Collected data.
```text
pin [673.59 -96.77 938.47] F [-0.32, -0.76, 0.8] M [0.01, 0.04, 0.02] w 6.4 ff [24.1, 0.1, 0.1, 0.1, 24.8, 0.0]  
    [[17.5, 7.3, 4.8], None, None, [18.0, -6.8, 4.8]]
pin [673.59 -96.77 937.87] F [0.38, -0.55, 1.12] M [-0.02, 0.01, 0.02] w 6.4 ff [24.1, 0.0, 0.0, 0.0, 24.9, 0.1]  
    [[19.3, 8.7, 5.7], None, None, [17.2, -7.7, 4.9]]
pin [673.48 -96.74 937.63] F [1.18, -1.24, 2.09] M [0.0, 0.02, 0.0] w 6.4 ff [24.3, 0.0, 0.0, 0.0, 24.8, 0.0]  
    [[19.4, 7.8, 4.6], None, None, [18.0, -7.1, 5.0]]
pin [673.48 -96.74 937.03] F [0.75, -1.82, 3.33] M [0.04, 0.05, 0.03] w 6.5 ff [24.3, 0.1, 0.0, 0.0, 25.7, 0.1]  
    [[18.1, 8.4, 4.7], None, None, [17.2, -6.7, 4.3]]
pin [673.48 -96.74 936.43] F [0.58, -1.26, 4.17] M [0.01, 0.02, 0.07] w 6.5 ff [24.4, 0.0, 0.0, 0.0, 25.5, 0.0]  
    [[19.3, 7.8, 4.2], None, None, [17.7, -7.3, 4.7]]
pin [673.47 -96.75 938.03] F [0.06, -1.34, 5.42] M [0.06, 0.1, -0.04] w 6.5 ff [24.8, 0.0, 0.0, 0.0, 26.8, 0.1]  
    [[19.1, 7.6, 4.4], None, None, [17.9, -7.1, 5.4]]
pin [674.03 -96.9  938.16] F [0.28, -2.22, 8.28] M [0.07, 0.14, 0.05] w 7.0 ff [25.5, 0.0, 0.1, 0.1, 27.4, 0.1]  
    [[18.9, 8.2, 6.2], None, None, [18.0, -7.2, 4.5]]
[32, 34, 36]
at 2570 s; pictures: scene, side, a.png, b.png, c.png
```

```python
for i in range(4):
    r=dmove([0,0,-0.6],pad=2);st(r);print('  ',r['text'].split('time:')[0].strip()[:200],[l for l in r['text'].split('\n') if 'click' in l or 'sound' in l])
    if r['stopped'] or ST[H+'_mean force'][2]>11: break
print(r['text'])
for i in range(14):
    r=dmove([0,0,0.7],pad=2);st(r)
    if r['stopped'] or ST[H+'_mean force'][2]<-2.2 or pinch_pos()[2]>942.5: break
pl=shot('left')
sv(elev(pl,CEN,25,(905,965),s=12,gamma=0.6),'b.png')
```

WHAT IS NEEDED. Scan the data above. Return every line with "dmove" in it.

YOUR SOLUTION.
    r=dmove([0,0,-0.6],pad=2);st(r);print('  ',r['text'].split('time:')[0].strip()[:200],[l for l in r['text'].split('\n') if 'click' in l or 'sound' in l])
    r=dmove([0,0,0.7],pad=2);st(r)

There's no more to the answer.